Ground flaxseeds contain omega-3 fatty acids that can help lower high blood pressure and reduce bone loss.

Just the facts
Check the Nutrition Facts table on the back or side of most cereal boxes, then check the Ingredients list.

  • Start with the serving size; when comparing cereals make sure that the serving size for each is the same.
  • Reach for boxes with a higher percentage of nutrients such as calcium and iron.
  • Avoid saturated and trans fats which can increase cholesterol.
  • Choose a cereal containing less than 3 grams of fat.
  • Stay away from sugar when it comes to cereal; the Heart and Stroke Foundation, recommends cereals with 6 grams of sugar or less per serving.
  • Choose cereals with less sodium (salt); the Heart and Stroke Foundation recommends you restrict sodium in cereal to 240 milligrams or less per serving.
  • Make sure a whole grain is listed first; if a product advertises on the front of the box that it’s a whole grain cereal and lists whole grain as the third or fourth ingredient, it may not contain much fibre.

Two types of fibre
There are two broad categories of fibre, and we need to eat both of these in our normal diet.
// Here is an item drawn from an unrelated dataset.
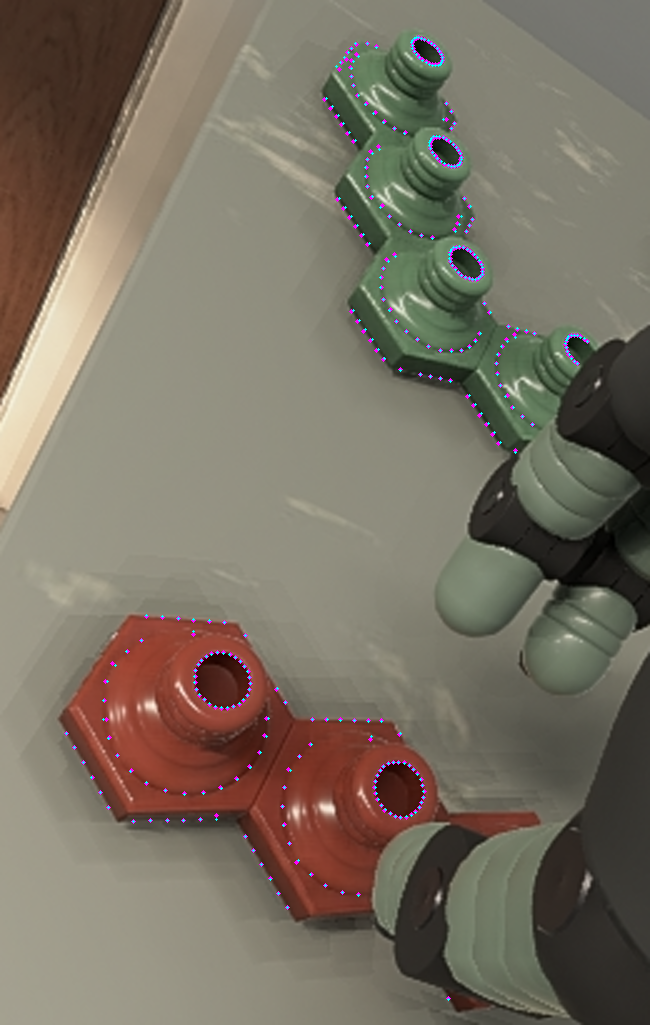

Insoluble fibre: Found in whole grain breakfast cereals, wheat bran, corn bran, and flaxseed, insoluble fibre, also called roughage or bulk, passes through the digestive system basically unchanged. Be sure to drink lots of water to help insoluble fibre do its job.

Soluble fibre: Foods containing soluble fibre, such as oat bran, legumes, vegetables, and fruits absorb water, swell, and increase the bulk in the intestinal tract, aiding elimination. Soluble fibre is processed more slowly than insoluble fibre, keeping you feeling full longer.